The 1980s also saw the increased activity of the ANC in the Western Cape. One of the operations undertaken by the organization was code named Operation Mac, named after Mac Maharaj a leading figure in the underground operations of the ANC. The attack on Keoberg Nuclear station was carried out Rodney Wilkinson with assistance from his girlfriend Heather Gray. Wilkinson was former South African national fencing champion who left university and joined a community of people residing near Koeberg nuclear power station in the late 1970s. After finding employment at the plant which was still under construction at the time, Wilkinson stole building plans of the plant and smuggled them to Zimbabwe where he met representatives of the ANC and idea of bombing Koeberg was muted. The ANC received Wilkinson with suspicion and vetted him before asking him to carry out the attack. Wilkinson returned to South Africa and was employed once more at the plant with the task of mapping pipes and valves at the plant for use in cases of emergency.
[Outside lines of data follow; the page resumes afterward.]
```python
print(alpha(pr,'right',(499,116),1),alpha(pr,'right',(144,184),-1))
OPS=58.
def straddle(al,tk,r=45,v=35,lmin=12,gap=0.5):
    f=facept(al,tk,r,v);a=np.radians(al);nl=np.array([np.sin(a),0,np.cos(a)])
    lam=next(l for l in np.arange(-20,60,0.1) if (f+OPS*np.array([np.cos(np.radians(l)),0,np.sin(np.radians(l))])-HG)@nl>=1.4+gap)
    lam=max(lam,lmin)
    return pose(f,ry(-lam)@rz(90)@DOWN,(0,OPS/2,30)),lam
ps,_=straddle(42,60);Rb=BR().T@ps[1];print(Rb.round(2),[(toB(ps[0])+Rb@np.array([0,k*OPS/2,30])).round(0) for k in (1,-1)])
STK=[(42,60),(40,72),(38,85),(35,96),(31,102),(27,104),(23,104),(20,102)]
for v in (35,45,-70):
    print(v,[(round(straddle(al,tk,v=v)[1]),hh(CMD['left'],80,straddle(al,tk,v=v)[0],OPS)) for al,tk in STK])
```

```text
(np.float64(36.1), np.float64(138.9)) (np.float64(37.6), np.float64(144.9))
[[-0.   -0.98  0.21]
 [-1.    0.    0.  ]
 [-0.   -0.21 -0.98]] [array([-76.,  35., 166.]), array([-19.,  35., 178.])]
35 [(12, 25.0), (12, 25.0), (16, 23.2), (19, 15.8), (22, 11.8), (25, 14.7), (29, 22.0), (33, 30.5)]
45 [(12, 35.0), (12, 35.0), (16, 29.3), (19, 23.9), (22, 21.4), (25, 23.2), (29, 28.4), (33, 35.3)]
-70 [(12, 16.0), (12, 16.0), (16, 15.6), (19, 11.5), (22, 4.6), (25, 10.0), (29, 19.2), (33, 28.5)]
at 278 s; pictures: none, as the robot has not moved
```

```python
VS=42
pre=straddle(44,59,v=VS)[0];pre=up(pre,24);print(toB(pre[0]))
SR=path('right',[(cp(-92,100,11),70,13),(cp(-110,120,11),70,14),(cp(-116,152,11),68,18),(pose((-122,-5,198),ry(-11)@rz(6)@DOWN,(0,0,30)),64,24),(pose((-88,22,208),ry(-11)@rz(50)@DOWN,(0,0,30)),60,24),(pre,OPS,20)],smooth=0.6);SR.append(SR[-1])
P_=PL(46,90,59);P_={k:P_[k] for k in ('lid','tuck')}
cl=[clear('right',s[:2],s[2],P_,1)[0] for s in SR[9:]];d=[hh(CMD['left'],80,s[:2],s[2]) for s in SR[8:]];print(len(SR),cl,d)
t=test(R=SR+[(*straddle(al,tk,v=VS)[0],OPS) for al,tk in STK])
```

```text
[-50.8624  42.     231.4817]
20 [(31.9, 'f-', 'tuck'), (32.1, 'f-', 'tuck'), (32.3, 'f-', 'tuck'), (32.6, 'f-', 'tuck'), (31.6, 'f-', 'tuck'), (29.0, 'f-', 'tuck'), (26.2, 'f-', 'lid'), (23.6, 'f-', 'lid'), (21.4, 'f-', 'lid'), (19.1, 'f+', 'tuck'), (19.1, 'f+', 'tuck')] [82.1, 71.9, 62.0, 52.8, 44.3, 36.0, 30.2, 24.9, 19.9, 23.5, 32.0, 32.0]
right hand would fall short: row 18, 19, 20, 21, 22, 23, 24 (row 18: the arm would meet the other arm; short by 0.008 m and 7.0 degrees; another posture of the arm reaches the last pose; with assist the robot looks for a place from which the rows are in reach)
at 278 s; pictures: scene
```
An ANC leader in Swaziland was assigned to work with Wilkinson to map out the strategy for the attack. Three possible targets were identified, first were the two reactor heads, the second was a section of the containment building and the third was concentration of electric cables under the main control room. Wilkinson and his girlfriend Gray dug up four limpet mines from a roadside arms cache in the Karoo. They placed them in wine-box decanters in their car, a Renault 5 before driving back to their home in Claremont, Cape Town. From here Wilkinson smuggled the mines, one by one, in a hidden compartment of the Renault, through the perimeter security fence at the nuclear installation, depositing them in a desk drawer in his prefabricated office. Wilkinson then carried the explosive devices hidden under his work overalls through into the main building.
The date for the attack was 16 December 1982, a date that was rallying point for Afrikaner nationalists and conversely an important one for MK, as it marked commencement of the armed struggle. But Wilkinson did not manage to install the explosions to the targeted date of December 16, but finished planting the bombs on 17 December. The fuses were set for a 24 hour delay to allow them explode on 18 December when the plant would be deserted. Wilkinson flew to Johannesburg before skipping the country into Swaziland. The explosion detonated causing damage to an estimated cost of R 500 million and delaying the commissioning of the plant by 18 months. From Swaziland he went to Mozambique where he met Oliver Tambo and his girlfriend. After that they proceeded to Britain where they lived in exile.